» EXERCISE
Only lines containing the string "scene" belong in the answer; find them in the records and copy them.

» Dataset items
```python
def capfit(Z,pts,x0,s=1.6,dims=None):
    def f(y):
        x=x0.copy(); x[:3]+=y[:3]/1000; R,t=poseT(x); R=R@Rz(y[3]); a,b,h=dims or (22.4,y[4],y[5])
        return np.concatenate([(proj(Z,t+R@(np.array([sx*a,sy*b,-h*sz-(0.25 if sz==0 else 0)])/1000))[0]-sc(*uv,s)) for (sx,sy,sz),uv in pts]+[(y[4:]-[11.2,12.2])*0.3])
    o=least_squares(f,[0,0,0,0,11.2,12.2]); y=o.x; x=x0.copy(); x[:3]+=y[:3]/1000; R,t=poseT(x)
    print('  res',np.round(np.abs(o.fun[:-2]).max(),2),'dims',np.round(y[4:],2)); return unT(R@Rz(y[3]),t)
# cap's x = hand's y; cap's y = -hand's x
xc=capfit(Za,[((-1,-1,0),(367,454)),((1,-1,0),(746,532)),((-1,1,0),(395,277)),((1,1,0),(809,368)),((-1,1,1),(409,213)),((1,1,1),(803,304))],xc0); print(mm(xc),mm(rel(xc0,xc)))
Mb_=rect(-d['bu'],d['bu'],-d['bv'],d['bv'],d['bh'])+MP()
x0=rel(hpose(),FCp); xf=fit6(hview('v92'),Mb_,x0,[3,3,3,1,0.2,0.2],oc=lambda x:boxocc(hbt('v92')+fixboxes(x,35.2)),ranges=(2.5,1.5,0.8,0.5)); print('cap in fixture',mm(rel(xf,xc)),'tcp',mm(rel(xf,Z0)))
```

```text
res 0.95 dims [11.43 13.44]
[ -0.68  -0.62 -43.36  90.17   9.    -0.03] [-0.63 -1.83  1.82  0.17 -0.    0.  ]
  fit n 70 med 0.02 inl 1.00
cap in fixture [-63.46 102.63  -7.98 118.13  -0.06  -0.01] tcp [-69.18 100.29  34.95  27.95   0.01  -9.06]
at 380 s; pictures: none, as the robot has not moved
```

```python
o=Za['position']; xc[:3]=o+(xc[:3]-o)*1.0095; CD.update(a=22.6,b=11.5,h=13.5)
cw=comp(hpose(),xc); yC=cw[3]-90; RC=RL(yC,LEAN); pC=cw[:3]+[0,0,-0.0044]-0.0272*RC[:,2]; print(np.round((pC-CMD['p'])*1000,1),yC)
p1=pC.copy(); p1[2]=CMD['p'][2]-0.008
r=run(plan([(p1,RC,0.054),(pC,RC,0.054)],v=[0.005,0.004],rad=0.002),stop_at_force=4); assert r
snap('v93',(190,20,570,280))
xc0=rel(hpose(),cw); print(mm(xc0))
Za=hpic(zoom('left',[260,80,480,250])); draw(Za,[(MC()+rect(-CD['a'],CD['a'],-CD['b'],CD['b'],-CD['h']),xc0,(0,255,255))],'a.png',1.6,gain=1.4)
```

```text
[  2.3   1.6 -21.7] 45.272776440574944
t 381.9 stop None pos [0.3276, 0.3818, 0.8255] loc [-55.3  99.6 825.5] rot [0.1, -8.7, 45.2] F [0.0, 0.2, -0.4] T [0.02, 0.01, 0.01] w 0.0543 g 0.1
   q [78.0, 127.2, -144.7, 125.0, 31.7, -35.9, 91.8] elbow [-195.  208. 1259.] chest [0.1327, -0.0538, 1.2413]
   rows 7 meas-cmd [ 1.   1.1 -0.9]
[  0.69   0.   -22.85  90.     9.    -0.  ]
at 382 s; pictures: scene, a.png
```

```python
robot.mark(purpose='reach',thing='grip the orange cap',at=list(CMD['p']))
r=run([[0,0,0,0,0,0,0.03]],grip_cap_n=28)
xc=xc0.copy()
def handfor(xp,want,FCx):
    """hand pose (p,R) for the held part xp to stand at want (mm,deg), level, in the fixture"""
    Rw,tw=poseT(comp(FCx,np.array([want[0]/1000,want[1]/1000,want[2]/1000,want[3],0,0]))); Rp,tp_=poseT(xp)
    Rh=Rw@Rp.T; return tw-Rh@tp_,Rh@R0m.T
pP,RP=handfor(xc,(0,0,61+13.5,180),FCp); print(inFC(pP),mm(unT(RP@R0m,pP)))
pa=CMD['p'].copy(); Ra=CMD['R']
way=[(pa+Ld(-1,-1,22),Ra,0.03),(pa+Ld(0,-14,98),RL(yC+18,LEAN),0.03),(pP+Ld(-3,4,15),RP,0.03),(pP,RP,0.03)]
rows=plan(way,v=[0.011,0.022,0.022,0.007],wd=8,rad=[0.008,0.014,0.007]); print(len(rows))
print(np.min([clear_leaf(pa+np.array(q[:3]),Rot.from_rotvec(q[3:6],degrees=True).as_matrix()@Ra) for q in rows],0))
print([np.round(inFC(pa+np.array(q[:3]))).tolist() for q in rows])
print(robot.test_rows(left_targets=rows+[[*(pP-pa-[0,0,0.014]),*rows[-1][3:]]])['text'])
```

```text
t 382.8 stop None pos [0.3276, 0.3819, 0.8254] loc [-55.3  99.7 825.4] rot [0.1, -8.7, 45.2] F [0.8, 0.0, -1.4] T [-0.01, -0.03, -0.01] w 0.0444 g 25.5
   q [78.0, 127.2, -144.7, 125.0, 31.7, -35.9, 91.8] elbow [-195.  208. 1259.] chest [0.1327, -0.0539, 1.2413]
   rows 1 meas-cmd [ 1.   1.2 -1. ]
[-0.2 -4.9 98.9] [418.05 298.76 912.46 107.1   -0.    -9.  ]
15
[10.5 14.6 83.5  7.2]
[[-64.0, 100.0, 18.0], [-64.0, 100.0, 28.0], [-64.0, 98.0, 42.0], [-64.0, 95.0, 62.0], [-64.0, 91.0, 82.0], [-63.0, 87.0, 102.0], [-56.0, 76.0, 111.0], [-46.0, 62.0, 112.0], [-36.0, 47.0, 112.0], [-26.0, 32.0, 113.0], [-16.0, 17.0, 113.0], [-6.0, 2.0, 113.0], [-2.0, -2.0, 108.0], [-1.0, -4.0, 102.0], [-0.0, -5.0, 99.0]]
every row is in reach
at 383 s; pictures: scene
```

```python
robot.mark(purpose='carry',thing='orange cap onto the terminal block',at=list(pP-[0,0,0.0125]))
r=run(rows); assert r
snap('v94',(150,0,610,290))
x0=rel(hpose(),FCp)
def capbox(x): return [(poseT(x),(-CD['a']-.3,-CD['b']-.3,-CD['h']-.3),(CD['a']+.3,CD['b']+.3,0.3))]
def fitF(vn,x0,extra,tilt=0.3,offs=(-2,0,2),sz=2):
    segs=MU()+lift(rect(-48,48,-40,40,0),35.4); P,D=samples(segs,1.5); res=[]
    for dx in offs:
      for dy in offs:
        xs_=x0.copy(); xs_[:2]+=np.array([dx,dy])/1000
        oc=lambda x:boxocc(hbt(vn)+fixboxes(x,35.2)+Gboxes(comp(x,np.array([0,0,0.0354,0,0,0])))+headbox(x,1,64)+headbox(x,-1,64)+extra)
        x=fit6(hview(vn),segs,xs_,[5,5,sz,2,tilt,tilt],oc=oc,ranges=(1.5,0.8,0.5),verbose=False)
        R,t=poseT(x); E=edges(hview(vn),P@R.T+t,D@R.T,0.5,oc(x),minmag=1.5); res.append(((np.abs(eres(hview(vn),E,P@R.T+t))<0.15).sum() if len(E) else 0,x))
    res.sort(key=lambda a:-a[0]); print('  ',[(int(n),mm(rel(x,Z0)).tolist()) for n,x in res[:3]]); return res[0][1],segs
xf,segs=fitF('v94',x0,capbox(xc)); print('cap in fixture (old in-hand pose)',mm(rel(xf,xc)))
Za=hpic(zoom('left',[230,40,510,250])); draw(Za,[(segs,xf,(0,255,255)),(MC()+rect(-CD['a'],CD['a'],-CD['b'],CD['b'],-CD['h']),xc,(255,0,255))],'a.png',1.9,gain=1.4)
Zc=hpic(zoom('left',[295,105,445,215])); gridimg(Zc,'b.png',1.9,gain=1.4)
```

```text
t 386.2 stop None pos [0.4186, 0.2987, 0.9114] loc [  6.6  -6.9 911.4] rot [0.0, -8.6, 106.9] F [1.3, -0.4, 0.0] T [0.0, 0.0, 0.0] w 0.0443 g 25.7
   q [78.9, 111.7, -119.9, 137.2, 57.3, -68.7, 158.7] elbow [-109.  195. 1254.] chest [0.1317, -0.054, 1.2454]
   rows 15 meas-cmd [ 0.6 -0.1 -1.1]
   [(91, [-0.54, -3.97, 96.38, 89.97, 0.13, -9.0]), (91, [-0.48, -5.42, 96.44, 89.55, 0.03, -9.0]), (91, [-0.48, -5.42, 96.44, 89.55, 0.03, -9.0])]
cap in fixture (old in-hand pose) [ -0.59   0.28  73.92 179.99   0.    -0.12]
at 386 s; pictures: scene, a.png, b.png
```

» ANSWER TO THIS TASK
at 382 s; pictures: scene, a.png
at 383 s; pictures: scene
at 386 s; pictures: scene, a.png, b.png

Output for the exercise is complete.